Théâtre de la Bastille
12 11 2018

Il y a Anna, la fille de la comédienne Rakel Egerman qui jouait dans la pièce d’Henrik Vogler. Aujourd’hui, la mère disparue, c’est la fille qui joue le même rôle dans la même pièce. Au cours d’une conversation les langues se délient et elle interroge le metteur en scène sur sa mère, sa personnalité et leur relation amoureuse d’il y a vingt trois ans.

Dans la pièce qui se déroule devant nous, la comédienne Georgia Scalliet interprète la fille puis la mère et donne vie à un personnage torturé d’actrice sur le déclin qui tente de reconquérir sur tous les plans l’homme qui l’a aimé. L’écriture du texte frappe par sa précision et retranscrit de manière instantanée la nature de la relation ambigüe qui lie parfois un metteur en scène à son actrice.

Hate

Texte : Laetitia Dosch
Mise en scène : Laetitia Dosch & Yuval Rozman
Durée : 1h15 env.

Les amandiers – Nanterre
20 09 2018

Laetitia Dosch égale à elle-même dans un spectacle tout en sensibilité se met à nu et nous présente son compagnon, son cheval Corazon. Elle le questionne, elle l’embrasse, elle se dispute avec lui, elle parle à sa place, elle lui donne des carottes et s’invente un amour d’égal à égal pour tenter d’accéder à un bonheur qui n’existe peut-être pas. La mise en scène sur fond d’aquarelle bucolique un brin kitsch nous transporte avec le couple dans cette utopie.

Le père

Texte : d’après « L’Homme incertain » de Stéphanie Chaillou
Mise en scène : Julien Gosselin
Durée : 1h15

MC93 – Maison de le Culture de Seine-Saint-Denis
13 09 2018

C’est un court monologue, dit par le comédien Laurent Sauvage. Il s’agit d’un père, un agriculteur qui nous livre un retour sur sa vie. Des thèmes tels que l’enfance, le rapport à la paternité et l’évolution de la société sont abordés de manière très sombre, grave. La mise en scène est épurée : un rectangle de pelouse encadré de néons qui délimitent un champ, un jardin ou un terrain de foot parfois noyé dans une fumée et une bande-son assourdissantes.

Un jour j’ai rêvé d’être toi

Texte : Anaïs Muller
Mise en scène : Anaïs Muller et Bertrand Poncet
Durée : 1h15

Avignon (off) – Théâtre du train bleu
21 07 2018

Il s’agit d’une conversation entre deux comédiens : Ange (Anaïs Muller) et Bert (Bertrand Poncet) au cours de laquelle plusieurs sujets sont abordés comme les difficultés du métier d’acteur ou la connaissance de soi même. Les deux amis discutent sans se comprendre parfois ni totalement s’écouter, ils se font répéter aussi. On saisit peu à peu que certains de leurs rêves se sont fanés mais cela ne les empêche pas de faire preuve de beaucoup d’humour. À quoi bon rêver d’être quelqu’un d’autre si on ne sait pas qui on est déjà?

De dingen die voorbijgaan (Les choses qui passent)
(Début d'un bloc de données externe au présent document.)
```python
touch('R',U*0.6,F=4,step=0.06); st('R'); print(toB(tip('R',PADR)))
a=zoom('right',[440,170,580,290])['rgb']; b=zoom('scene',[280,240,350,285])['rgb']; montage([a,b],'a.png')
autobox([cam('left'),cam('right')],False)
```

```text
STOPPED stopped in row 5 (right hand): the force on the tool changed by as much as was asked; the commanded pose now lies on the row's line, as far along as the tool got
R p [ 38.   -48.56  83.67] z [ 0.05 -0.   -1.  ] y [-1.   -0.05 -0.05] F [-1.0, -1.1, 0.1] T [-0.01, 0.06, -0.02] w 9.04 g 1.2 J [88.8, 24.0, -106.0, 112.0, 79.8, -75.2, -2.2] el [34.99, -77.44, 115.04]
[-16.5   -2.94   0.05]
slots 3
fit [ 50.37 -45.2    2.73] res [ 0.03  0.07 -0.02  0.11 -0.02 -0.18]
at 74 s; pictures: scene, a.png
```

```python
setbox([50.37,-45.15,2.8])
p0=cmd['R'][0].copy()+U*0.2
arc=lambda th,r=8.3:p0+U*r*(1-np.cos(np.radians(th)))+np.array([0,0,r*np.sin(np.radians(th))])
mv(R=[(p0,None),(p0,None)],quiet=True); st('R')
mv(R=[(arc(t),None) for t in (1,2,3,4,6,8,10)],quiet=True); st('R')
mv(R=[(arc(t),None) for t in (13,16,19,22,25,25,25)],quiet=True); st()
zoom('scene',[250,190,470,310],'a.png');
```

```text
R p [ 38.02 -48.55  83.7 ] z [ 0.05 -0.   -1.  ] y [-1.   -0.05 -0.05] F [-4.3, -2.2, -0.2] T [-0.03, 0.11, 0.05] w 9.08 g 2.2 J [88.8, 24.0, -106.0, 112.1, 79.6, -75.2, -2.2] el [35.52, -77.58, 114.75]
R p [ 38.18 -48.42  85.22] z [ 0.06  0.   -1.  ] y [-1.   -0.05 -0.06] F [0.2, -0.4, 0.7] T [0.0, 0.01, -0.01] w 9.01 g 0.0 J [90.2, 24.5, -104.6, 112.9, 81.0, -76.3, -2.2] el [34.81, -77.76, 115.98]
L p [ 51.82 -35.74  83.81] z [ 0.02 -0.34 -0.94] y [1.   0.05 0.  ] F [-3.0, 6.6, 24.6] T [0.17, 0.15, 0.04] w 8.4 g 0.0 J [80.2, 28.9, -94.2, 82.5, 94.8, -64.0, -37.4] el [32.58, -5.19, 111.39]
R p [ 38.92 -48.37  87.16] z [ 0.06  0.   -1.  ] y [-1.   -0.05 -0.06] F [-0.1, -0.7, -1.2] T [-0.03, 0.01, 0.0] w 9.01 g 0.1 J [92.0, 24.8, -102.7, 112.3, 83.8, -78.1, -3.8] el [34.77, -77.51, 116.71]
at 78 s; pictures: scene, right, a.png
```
Texte : d’après Louis Couperus
Mise en scène : Ivo van Hove
Durée : 2h10

Avignon (in) – Cour du Lycée Saint Joseph
20 07 2018

La pièce raconte l’histoire d’une famille dont les terribles secrets remontent à la surface. Dans une atmosphère pesante les personnages se livrent et confient qu’ils ne se sont jamais remis des atrocités commises, il y a 60 ans au sein du cercle familiale. L’horloge installée en fond de scène rythme les différents tableaux. Son tic tac écrasant nous fait ressentir la peur du temps qui passe et semble étrangler tous les personnages.

Nous sommes les petites filles des sorcières que vous n’avez pas pu brûler

Texte : Christine Delmotte
Mise en scène : Christine Delmotte
Durée : 1h15

Avignon (off) – l’Épiscène
20 07 2018

La bataille des suffragettes en Angleterre pour le droit de vote, les féministes en France et leur combat pour le droit à l’avortement, l’histoire de la jeune Malala qui se bat pour le droit à l’éducation des filles et les Femens en Ukraine contre la dictature : quatre faits historiques contés par quatre comédiennes qui incarnent tour à tour des personnages clés dans le combat pour les droits des femmes. L’histoire avance mais parfois elle recule. C’est que nous montre cette pièce, avec les moyens du bord en terme de scénographie mais le discours est là.